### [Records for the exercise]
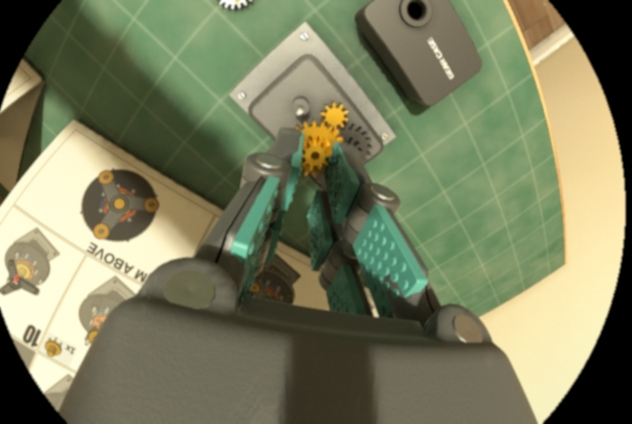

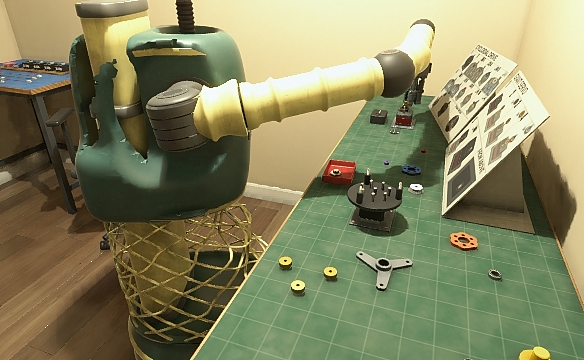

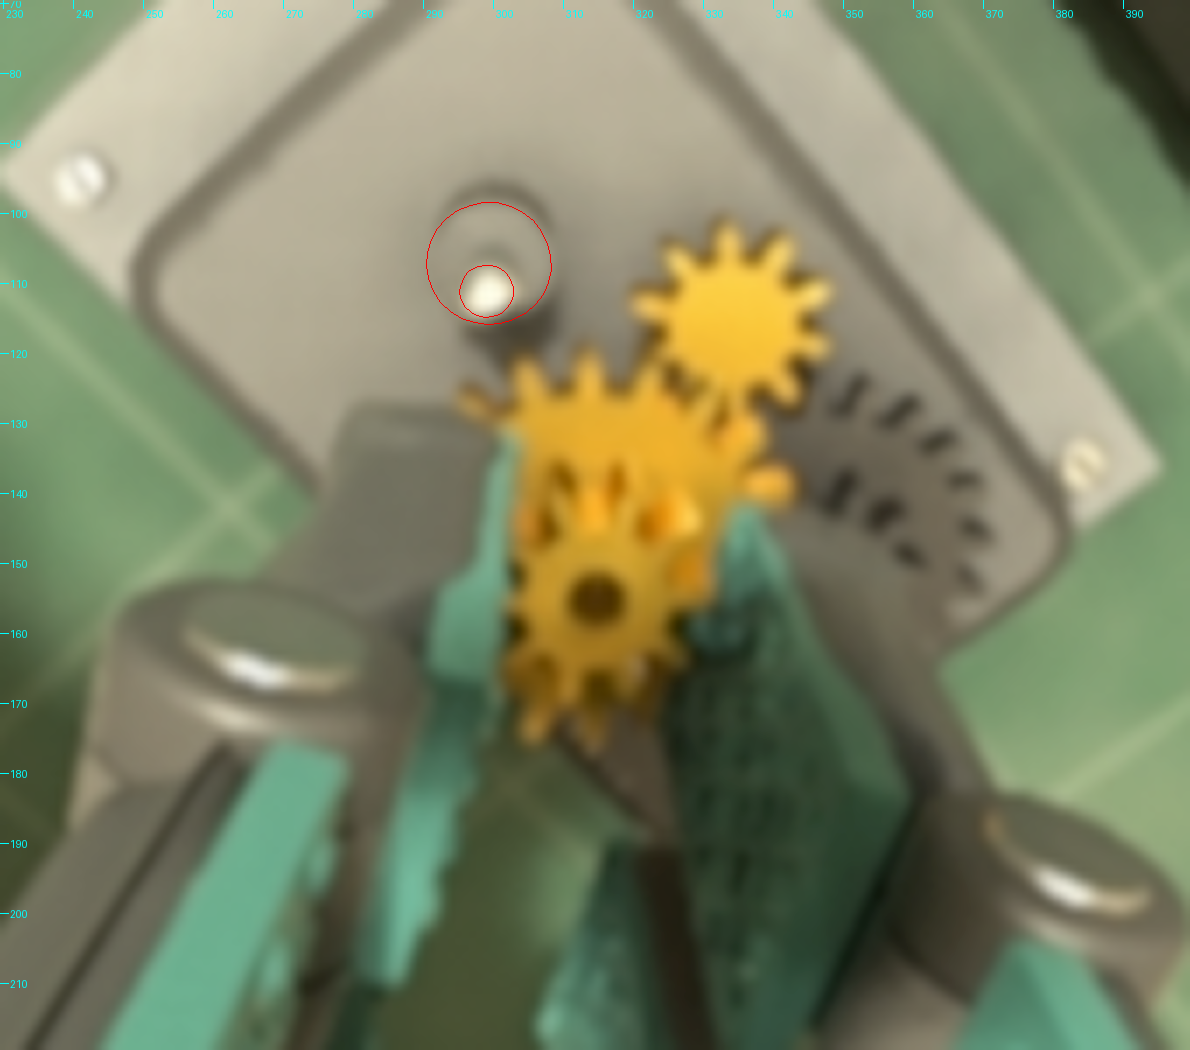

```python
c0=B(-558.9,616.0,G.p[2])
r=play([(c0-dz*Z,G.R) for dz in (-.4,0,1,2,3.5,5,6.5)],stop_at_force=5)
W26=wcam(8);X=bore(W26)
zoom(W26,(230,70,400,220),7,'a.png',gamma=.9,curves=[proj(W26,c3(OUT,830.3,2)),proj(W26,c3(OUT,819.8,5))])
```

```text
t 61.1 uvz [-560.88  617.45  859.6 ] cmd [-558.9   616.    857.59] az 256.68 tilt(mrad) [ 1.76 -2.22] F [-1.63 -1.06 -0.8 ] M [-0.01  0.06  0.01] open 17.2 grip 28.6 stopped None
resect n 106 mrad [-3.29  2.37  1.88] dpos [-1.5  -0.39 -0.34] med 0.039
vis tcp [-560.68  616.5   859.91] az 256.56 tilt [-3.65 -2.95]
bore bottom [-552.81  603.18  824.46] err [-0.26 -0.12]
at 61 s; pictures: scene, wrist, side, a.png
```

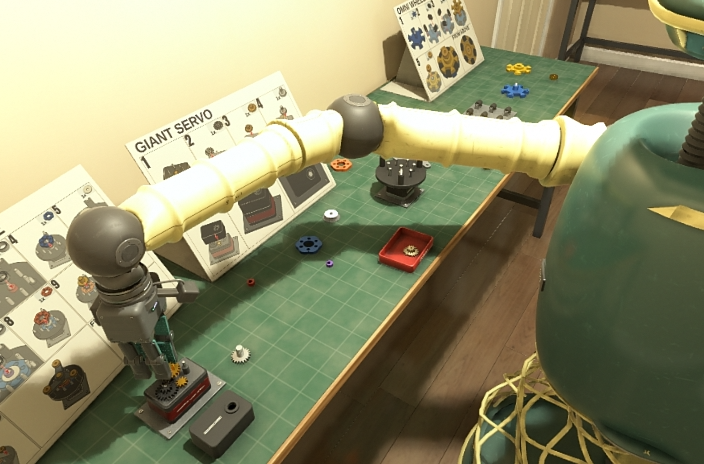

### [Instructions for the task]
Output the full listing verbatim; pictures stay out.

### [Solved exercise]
```python
c0=B(-558.9,616.0,G.p[2])
r=play([(c0-dz*Z,G.R) for dz in (-.4,0,1,2,3.5,5,6.5)],stop_at_force=5)
W26=wcam(8);X=bore(W26)
zoom(W26,(230,70,400,220),7,'a.png',gamma=.9,curves=[proj(W26,c3(OUT,830.3,2)),proj(W26,c3(OUT,819.8,5))])
```

```text
t 61.1 uvz [-560.88  617.45  859.6 ] cmd [-558.9   616.    857.59] az 256.68 tilt(mrad) [ 1.76 -2.22] F [-1.63 -1.06 -0.8 ] M [-0.01  0.06  0.01] open 17.2 grip 28.6 stopped None
resect n 106 mrad [-3.29  2.37  1.88] dpos [-1.5  -0.39 -0.34] med 0.039
vis tcp [-560.68  616.5   859.91] az 256.56 tilt [-3.65 -2.95]
bore bottom [-552.81  603.18  824.46] err [-0.26 -0.12]
at 61 s; pictures: scene, wrist, side, a.png
```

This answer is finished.